Akibatnya, awal reformasi banyak bermunculan penerbitan pers atau koran, majalah, atau tabloid baru. Di Era reformasi pemerintah mengeluarkan Undang-Undang Nomor 39 Tahun 1999 tentang Hak Asasi Manusia dan Undang-Undang Nomor 40 Tahun 1999 tentang pers. Hal ini disambut gembira dikalangan pers, karena tercatat beberapa kemajuan penting dibanding dengan undang-undang sebelumnya, yaitu Undang-Undang Nomor 21 Tahun 1982 tentang Pokok-Pokok Pers (UUPP). Dalam Undang-Undang ini, dengan tegas dijamin adanya kemerdekaan pers sebagai hak asasi warga negara (pasal 4). Itulah sebabnya mengapa tidak lagi disinggung perlu tidaknya surat ijin terbit, yaitu terhadap pers nasional tidak dikenakan penyensoran, pembredelan, dan pelarangan penyiaran sebagaimana tercantum dalam pasal 4 ayat 2.
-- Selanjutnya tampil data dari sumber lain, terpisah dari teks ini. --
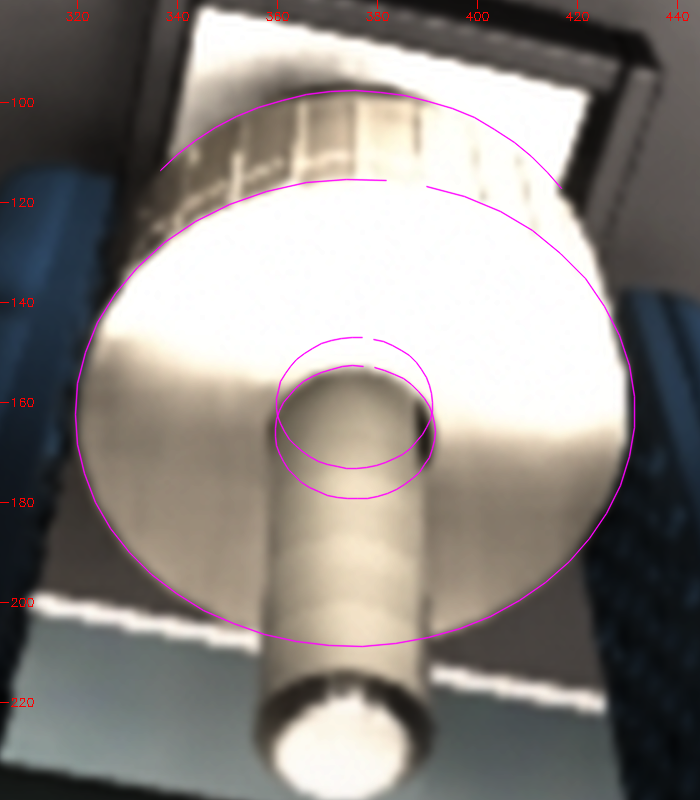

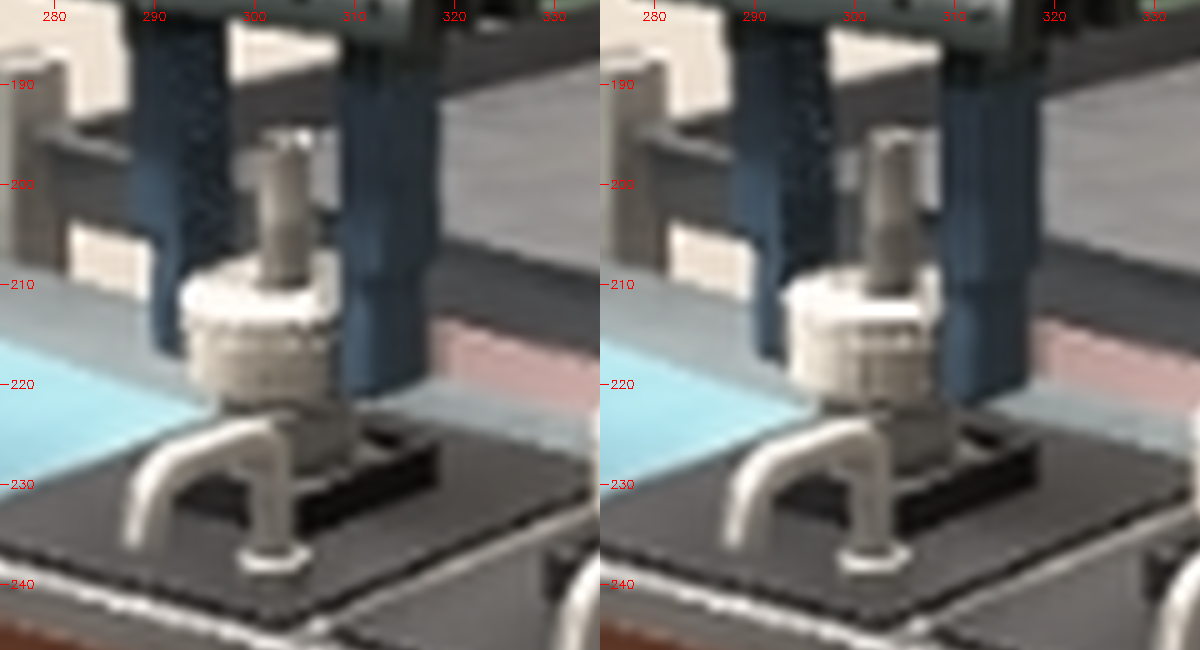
Namun pada kenyataannya saat ini, praktik pers yang sedang berjalan tak ada bedanya layaknya pada masa Orde Lama. Hal dasar yang membedakan adalah kebebasan berpendapat hingga sampai bebas sebebas bebasnya. Tak ada aturan kuat untuk membatasi para insan pers untuk mengeluarkan pendapatnya dengan ketajaman pena dan akal pikirnya.

Saat ini tak ada bedanya antara yang benar-benar warga pers dengan para netizen yang sudah banyak berperan dalam perkembangan dunia pemberitaan masa kini. Bahkan jika dilihat dari kontribusi keduanya terhadap dunia dalam berita maka bisa dipastikan bahwa para netizenlah yang lebih berpengaruh dalam semua aspek. Saat ini para netizen bisa berlaku bebas dalam mengeluarkan pendapatnya tanpa harus memiliki kartu pers terlebih dahulu.

Jika dihadapkan pada fenomena semacam itu lalu langkah apa yang seharusnya diambil para warga pers yang sesungguhnya? Apakah harus menuntut kepada pemerintah untuk memberikan aturan tertulis bagi para netizen yang hendak membuat sebuah memberitaan. Atau membiarkan fenomena itu tetap berjalan sebagaimana mestinya sesuai dengan perkembangan zaman. Namun yang pasti, kita semua berharap tetap terjadi suatu kerja sama yang baik antara warga pers dan para netizen untuk menciptakan sebuah berita yang berkualitas yang tak hanya sekedar “Hoax”. (kd)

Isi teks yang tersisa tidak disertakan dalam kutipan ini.